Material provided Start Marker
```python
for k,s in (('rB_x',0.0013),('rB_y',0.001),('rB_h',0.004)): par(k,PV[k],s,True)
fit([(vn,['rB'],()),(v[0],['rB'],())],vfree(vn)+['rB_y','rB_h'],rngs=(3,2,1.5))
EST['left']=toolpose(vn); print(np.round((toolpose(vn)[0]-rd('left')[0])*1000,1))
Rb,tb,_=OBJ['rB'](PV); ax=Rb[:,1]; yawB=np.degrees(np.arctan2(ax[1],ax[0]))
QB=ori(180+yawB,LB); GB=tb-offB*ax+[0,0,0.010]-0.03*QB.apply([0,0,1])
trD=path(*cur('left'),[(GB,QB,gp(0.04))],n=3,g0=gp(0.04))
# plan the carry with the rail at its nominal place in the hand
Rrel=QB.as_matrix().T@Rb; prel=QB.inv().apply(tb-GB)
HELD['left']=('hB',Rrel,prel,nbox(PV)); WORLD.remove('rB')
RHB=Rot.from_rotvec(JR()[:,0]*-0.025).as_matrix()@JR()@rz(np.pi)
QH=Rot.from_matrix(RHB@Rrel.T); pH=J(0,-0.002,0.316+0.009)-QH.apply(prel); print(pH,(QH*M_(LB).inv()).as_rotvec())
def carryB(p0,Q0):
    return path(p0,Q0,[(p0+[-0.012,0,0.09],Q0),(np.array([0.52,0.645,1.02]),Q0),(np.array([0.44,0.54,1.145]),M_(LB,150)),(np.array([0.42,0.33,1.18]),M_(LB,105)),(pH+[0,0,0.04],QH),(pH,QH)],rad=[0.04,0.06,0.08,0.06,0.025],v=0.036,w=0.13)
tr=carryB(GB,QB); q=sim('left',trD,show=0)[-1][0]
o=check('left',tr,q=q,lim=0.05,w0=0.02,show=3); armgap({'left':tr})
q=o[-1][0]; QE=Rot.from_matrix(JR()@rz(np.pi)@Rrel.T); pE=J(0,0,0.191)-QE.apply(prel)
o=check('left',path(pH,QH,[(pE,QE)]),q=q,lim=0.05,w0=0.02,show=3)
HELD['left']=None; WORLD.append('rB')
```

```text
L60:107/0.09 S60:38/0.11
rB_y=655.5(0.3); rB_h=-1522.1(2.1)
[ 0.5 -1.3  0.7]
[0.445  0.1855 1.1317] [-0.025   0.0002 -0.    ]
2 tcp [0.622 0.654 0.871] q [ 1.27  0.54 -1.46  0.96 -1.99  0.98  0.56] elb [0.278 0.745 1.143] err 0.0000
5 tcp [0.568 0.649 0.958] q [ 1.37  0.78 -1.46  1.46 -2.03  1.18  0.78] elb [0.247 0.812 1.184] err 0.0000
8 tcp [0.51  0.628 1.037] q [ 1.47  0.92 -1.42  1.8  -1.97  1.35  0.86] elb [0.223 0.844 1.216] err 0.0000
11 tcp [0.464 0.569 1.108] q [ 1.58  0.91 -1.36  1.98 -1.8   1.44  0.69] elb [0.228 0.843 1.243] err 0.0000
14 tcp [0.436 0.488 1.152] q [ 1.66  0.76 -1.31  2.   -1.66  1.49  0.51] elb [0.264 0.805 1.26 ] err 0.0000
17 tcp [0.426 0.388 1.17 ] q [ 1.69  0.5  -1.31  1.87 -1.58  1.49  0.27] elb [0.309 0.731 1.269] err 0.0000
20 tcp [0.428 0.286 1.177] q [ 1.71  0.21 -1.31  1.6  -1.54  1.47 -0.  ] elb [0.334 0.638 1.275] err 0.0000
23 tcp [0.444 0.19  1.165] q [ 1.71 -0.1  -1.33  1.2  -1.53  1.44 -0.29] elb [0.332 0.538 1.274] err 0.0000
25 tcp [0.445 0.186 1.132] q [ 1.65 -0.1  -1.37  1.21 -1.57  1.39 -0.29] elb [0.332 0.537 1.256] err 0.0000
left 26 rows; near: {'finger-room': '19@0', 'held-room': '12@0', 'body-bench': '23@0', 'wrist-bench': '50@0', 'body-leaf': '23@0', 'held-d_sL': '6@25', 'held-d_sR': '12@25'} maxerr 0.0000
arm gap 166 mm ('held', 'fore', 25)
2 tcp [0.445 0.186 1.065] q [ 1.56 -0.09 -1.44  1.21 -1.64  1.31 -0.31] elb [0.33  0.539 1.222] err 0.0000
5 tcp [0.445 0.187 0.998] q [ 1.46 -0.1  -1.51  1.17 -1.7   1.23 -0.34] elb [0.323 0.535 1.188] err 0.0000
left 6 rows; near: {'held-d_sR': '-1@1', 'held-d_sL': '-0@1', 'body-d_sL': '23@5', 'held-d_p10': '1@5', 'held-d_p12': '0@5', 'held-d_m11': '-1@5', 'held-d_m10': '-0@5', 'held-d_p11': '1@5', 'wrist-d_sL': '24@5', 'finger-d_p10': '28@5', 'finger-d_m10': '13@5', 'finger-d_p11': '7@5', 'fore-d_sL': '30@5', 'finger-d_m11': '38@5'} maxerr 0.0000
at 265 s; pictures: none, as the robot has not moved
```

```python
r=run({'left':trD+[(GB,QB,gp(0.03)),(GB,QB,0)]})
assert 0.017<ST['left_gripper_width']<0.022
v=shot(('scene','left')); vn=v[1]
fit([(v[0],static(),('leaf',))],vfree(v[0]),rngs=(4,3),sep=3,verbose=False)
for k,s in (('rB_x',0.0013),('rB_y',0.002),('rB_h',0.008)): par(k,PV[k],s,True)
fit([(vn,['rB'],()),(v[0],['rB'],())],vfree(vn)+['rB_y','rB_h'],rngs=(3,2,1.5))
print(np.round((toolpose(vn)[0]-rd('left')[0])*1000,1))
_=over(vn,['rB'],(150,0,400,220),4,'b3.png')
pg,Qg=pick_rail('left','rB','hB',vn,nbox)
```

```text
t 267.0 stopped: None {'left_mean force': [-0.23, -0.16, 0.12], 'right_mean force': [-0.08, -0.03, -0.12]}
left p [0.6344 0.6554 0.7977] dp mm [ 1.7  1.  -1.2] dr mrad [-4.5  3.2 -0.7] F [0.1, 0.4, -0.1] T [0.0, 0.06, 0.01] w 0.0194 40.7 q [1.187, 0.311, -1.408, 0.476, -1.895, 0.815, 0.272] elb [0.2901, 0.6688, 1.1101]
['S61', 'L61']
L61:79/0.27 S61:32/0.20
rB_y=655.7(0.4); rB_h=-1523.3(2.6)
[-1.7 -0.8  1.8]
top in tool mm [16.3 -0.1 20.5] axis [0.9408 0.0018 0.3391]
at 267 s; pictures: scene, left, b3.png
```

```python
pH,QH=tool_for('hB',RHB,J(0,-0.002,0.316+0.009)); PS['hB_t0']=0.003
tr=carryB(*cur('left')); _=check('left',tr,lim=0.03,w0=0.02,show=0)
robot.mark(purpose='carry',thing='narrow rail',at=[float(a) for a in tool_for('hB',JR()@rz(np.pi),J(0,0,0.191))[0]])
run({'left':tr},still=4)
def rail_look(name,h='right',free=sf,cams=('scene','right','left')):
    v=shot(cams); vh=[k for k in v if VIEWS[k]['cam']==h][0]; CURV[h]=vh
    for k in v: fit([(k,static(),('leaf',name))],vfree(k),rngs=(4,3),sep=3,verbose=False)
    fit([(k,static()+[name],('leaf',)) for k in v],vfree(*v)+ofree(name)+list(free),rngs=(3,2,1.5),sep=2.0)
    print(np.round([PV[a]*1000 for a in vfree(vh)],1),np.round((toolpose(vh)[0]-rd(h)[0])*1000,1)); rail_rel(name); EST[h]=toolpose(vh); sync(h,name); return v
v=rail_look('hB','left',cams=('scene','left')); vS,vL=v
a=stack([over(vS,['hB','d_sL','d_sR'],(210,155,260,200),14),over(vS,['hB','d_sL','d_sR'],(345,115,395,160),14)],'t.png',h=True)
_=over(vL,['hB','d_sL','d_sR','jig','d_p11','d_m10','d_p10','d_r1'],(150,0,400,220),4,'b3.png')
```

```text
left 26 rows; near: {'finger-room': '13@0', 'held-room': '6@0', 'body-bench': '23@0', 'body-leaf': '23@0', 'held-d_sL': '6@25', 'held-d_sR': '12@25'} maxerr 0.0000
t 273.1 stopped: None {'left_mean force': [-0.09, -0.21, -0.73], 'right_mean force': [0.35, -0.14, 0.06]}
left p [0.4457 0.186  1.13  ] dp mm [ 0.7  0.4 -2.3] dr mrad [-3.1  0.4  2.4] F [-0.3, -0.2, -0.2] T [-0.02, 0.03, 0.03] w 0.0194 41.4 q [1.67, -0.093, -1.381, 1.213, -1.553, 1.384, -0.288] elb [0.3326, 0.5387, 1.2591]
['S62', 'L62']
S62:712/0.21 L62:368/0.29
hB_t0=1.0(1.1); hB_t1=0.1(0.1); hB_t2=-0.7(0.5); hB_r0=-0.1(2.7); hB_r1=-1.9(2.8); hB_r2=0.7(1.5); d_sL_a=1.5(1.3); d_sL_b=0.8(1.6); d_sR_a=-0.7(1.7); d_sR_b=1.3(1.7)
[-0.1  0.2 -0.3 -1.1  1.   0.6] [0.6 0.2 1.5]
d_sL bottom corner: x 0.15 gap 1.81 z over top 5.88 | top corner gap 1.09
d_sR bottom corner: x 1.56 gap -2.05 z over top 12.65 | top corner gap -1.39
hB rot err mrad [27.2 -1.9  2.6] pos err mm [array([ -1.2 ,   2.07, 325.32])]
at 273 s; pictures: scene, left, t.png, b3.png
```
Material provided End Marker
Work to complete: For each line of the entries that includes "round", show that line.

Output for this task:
EST['left']=toolpose(vn); print(np.round((toolpose(vn)[0]-rd('left')[0])*1000,1))
print(np.round((toolpose(vn)[0]-rd('left')[0])*1000,1))
    print(np.round([PV[a]*1000 for a in vfree(vh)],1),np.round((toolpose(vh)[0]-rd(h)[0])*1000,1)); rail_rel(name); EST[h]=toolpose(vh); sync(h,name); return v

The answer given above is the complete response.